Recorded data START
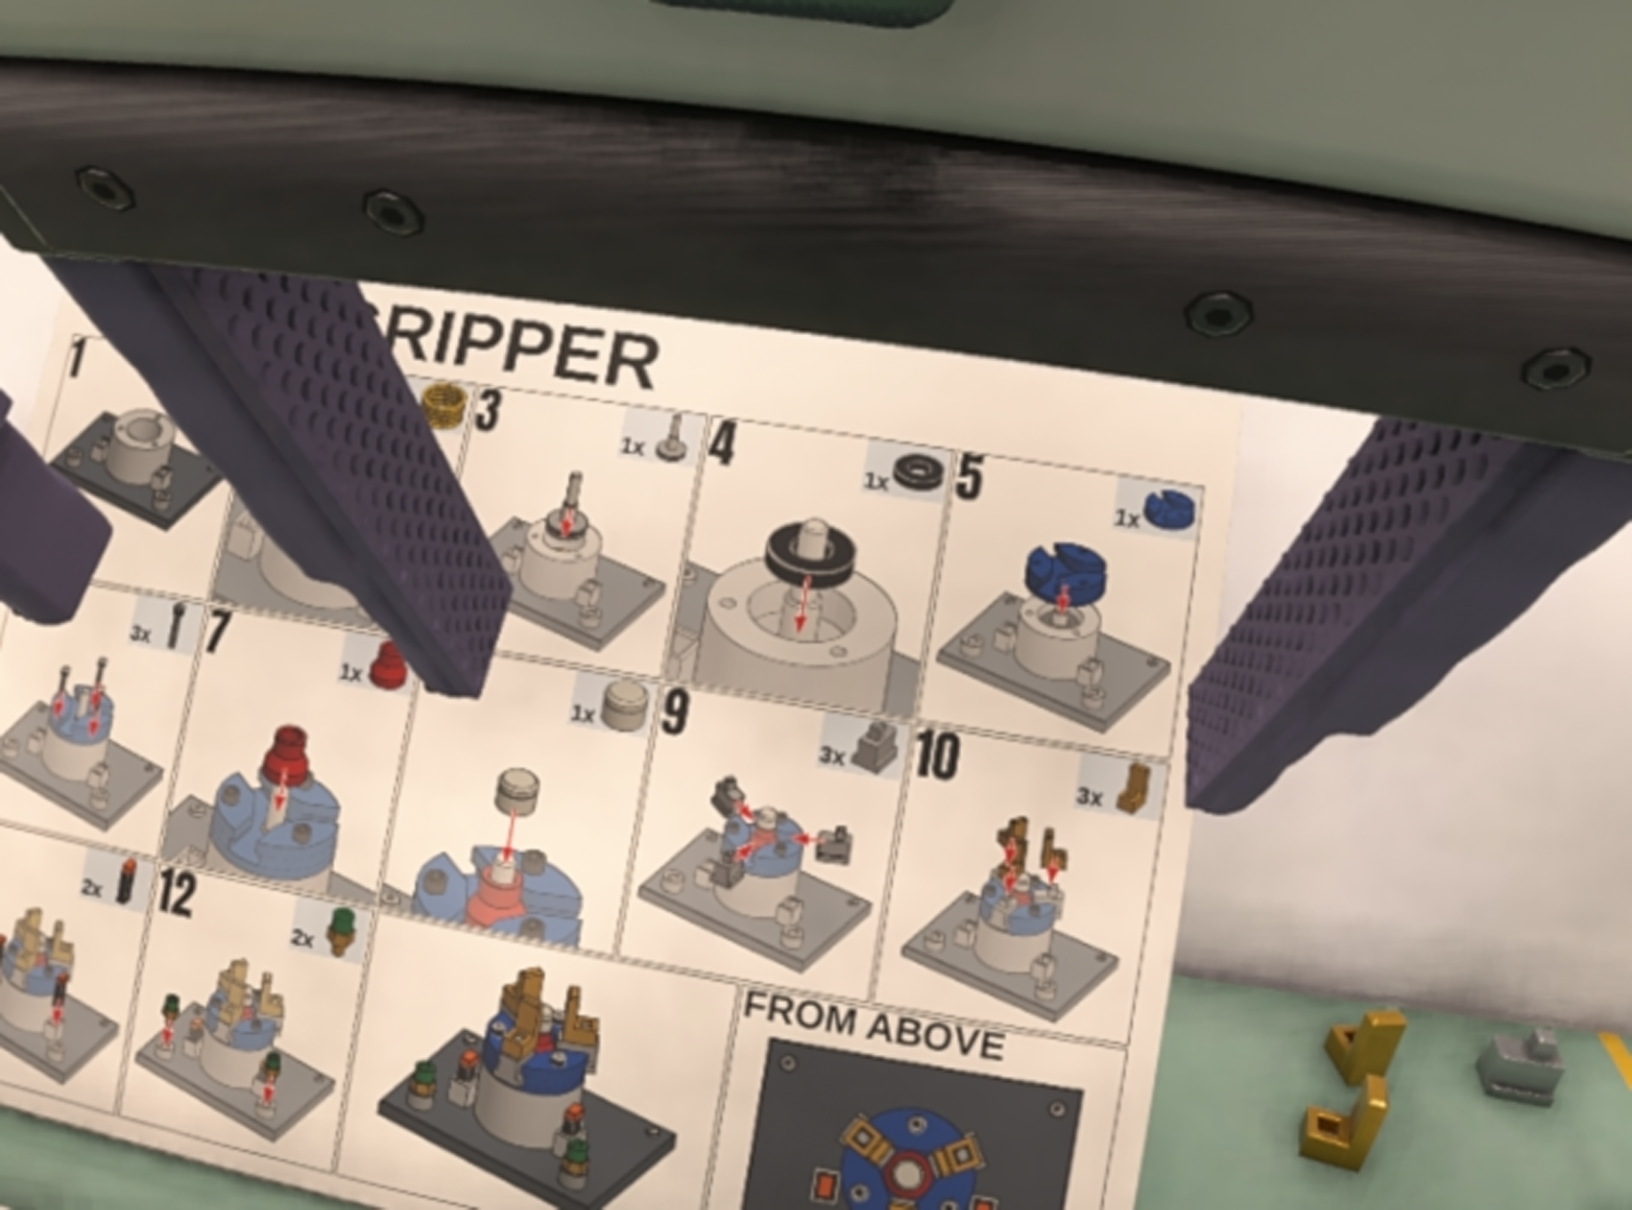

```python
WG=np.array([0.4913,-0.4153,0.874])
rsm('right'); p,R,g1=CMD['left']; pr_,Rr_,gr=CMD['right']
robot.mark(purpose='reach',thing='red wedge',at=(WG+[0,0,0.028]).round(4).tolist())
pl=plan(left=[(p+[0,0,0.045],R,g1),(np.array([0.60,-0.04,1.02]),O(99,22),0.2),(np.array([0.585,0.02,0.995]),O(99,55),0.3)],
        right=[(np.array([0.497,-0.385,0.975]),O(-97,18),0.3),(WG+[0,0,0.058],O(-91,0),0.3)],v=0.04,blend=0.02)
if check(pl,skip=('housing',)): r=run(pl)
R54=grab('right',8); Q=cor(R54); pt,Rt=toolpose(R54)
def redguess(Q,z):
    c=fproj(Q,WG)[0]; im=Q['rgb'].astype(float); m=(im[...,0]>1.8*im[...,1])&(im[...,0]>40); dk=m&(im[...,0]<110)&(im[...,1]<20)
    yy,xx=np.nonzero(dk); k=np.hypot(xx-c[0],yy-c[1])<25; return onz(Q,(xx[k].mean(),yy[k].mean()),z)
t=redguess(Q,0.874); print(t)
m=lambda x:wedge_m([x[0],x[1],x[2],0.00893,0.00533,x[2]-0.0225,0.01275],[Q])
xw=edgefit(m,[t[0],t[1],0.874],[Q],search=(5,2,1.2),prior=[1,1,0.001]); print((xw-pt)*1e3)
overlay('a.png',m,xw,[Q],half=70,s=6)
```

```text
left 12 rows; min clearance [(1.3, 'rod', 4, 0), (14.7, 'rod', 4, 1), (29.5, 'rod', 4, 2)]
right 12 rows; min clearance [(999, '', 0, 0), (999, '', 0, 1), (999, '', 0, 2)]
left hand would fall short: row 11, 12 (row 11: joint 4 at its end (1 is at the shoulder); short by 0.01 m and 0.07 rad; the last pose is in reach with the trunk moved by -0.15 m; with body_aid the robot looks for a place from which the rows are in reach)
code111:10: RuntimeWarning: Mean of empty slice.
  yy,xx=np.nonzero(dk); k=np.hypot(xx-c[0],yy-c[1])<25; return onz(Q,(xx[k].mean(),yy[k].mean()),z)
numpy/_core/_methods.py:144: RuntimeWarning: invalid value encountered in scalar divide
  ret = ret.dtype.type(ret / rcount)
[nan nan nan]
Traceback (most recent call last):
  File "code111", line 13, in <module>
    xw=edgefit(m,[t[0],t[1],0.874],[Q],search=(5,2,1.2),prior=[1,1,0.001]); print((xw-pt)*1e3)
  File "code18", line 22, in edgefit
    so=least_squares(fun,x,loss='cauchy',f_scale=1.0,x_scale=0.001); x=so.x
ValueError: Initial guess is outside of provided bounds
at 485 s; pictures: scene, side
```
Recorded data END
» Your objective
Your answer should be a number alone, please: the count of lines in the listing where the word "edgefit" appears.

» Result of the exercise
3